Dalam wawancara yang dikutip dari New York Post, ia menyebut pengalaman mati suri pertamanya terjadi saat masih berusia dua tahun. Peristiwa itu menjadi awal dari rangkaian pengalaman yang terus ia ingat hingga kini.
Menurut cerita Honkala, kejadian itu bermula ketika ia terjatuh ke dalam tangki air dingin di rumahnya. Saat itu, pengasuhnya sedang mendengarkan radio di ruangan lain dan tidak menyadari apa yang terjadi.
Ibunya disebut pulang tepat waktu dan berhasil menyelamatkannya. Namun, di momen itulah Honkala merasa mengalami sesuatu yang luar biasa, jauh melampaui rasa takut seorang anak kecil.
Pengalaman Pertama
Honkala mengaku sempat panik karena kesulitan bernapas akibat air dingin. Setelah itu, rasa takut tersebut perlahan berubah menjadi ketenangan yang sangat mendalam.
Ia menggambarkan suasana itu sebagai keheningan yang luar biasa, seakan seluruh tekanan fisik mendadak menghilang. Dalam kondisi tersebut, ia merasa kesadarannya terpisah dari tubuhnya.
Honkala mengatakan dirinya bisa melihat tubuh kecilnya mengambang tak bernyawa di dalam air. Ia menyebut pengalaman itu tidak terasa seperti mimpi, melainkan keadaan yang sangat nyata.
Dalam penuturannya, ia merasa bukan lagi anak kecil yang berada dalam tubuh fisik. Ia menyebut dirinya seperti kesadaran murni, sebuah medan cahaya yang tidak mengenal waktu, rasa takut, maupun pikiran.
Komunikasi Dengan Sang Ibu
Salah satu bagian paling aneh dari kisah Honkala adalah klaimnya soal sang ibu.
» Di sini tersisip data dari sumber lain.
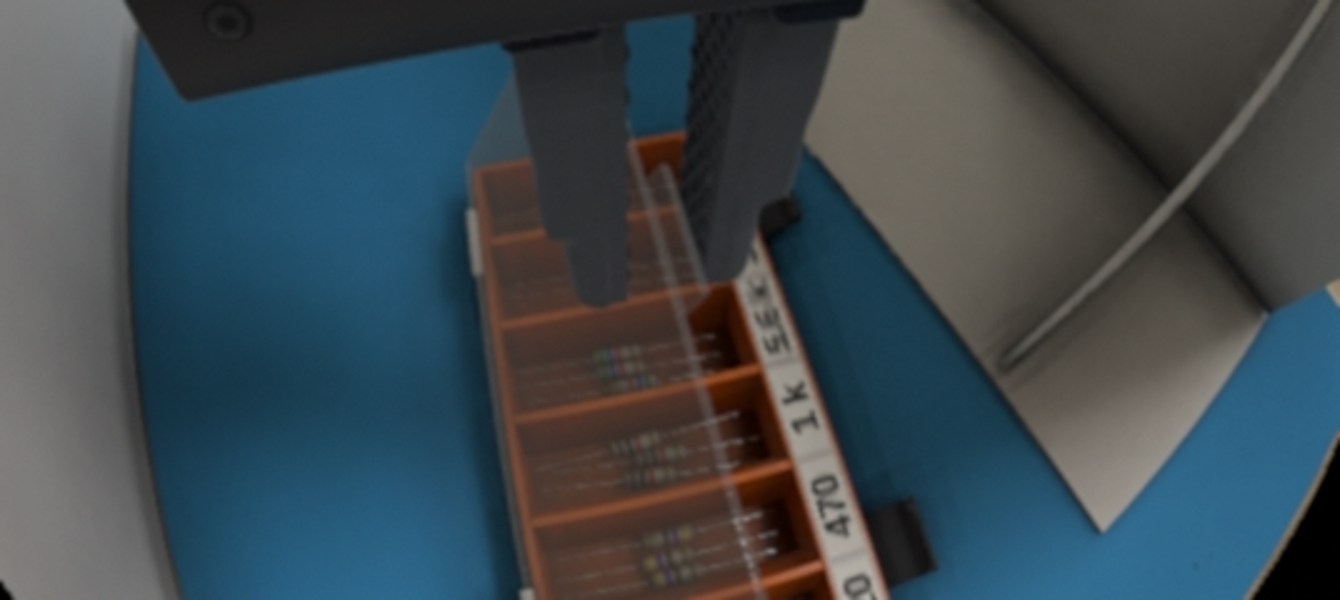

Ia mengatakan bahwa saat tak sadarkan diri di dalam air, dirinya dapat melihat ibunya berada beberapa blok jauhnya.
Ia bahkan mengklaim bisa berkomunikasi dengan sang ibu tanpa berbicara. Pengalaman itu, menurutnya, terjadi begitu saja dalam kondisi kesadaran yang tidak biasa.
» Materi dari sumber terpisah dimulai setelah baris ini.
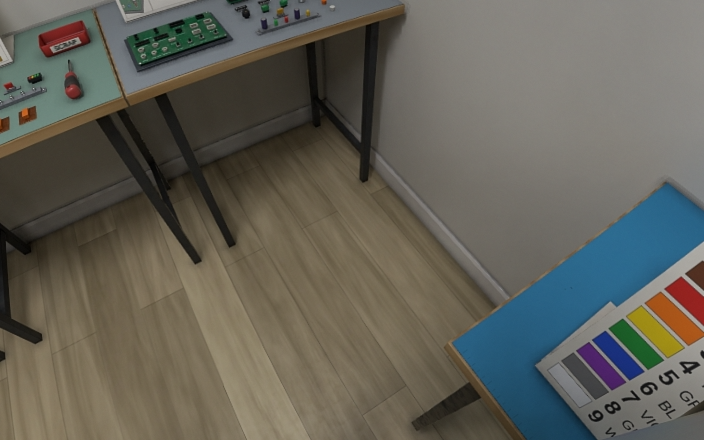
Tak lama kemudian, ibunya disebut bergegas pulang dan menemukan Honkala di dalam tangki. Momen penyelamatan itu menjadi titik balik yang membekas kuat dalam hidupnya.
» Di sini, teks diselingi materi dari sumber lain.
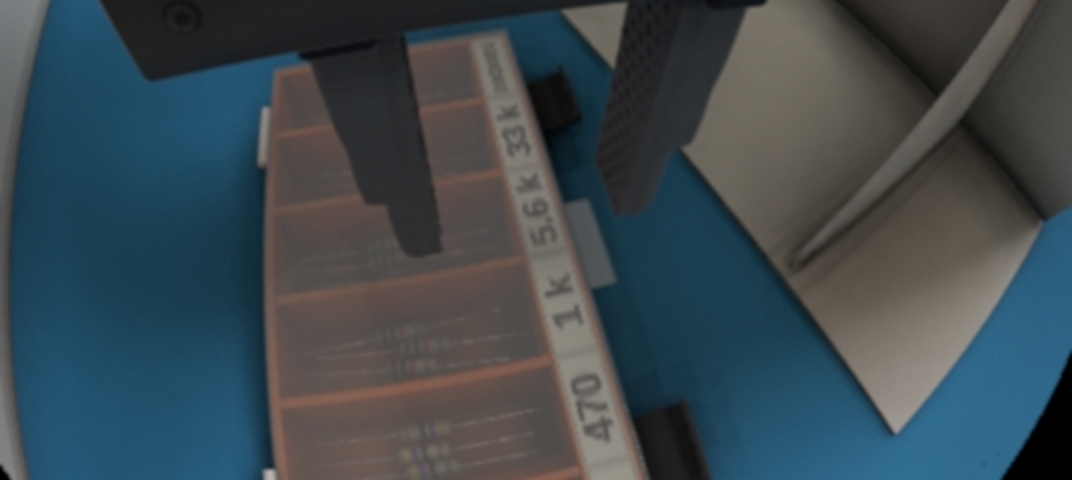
Sejak saat itu, Honkala mengaku tidak pernah lagi takut pada kematian. Ia percaya peristiwa tersebut menunjukkan bahwa kematian bukanlah akhir yang menakutkan seperti yang banyak dibayangkan orang.
Sains Dan Spiritualitas
Honkala mengatakan pengalaman pertama itu membuatnya tertarik memahami hakikat realitas melalui sains. Ia tidak melihat pengalaman spiritual sebagai hal yang harus berseberangan dengan penelitian ilmiah.
Selama bertahun-tahun, ia memilih fokus pada karier ilmiah dan jarang membicarakan pengalaman pribadinya di depan publik. Namun, seiring waktu, ia mulai melihat bahwa sains dan spiritualitas bisa saja saling melengkapi.
Menurut Honkala, keduanya mungkin hanya berusaha menjelaskan misteri yang sama dari sudut pandang berbeda. Pandangan itu membuatnya semakin terbuka terhadap kemungkinan yang belum terjawab oleh pengetahuan manusia.
Meski demikian, pengalaman mati suri tetap menjadi perdebatan di kalangan peneliti. Sebagian pihak menilai fenomena tersebut bisa dipicu halusinasi atau mekanisme psikologis saat seseorang berada di ambang kematian.